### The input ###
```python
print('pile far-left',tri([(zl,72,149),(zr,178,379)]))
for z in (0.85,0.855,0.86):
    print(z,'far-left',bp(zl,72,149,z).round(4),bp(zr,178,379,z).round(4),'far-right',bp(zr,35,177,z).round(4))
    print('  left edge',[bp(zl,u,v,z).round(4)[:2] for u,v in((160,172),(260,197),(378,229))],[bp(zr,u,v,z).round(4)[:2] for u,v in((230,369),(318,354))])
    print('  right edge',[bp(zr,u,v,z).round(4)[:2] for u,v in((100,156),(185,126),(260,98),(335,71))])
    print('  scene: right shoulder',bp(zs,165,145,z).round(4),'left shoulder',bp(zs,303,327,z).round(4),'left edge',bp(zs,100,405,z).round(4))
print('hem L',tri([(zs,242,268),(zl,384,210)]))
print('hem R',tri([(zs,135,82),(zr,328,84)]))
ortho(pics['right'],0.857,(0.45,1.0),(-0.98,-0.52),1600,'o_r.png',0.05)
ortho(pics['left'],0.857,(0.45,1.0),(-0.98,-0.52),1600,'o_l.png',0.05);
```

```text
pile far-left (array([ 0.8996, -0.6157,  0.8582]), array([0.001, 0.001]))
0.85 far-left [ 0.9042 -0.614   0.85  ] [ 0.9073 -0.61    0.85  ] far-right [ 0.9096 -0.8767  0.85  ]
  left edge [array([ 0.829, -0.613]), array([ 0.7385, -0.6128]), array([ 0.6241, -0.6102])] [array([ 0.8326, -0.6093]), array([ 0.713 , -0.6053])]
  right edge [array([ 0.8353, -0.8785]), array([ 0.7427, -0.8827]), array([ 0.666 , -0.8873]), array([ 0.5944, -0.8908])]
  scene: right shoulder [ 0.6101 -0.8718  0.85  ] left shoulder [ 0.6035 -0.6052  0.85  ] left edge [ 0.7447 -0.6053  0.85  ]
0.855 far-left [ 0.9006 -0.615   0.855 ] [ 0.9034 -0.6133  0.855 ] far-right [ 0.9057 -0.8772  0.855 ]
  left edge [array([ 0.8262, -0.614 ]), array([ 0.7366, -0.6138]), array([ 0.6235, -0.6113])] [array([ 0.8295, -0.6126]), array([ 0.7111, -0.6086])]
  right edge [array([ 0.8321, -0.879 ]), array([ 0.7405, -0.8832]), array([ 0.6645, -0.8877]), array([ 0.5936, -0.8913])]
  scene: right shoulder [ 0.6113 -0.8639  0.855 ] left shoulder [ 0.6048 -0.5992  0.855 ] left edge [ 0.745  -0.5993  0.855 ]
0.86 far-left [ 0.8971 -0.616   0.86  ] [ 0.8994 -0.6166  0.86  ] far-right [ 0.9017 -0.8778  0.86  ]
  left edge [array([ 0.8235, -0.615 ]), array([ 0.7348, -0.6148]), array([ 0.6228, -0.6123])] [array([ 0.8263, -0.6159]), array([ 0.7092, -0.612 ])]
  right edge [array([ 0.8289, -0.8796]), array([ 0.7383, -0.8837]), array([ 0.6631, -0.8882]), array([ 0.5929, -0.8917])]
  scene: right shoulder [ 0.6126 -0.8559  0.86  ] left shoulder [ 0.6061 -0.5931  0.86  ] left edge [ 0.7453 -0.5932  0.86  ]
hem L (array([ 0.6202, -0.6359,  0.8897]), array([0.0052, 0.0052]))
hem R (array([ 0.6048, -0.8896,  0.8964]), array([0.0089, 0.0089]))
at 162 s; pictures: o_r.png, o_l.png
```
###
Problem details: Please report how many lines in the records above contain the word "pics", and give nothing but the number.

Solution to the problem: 2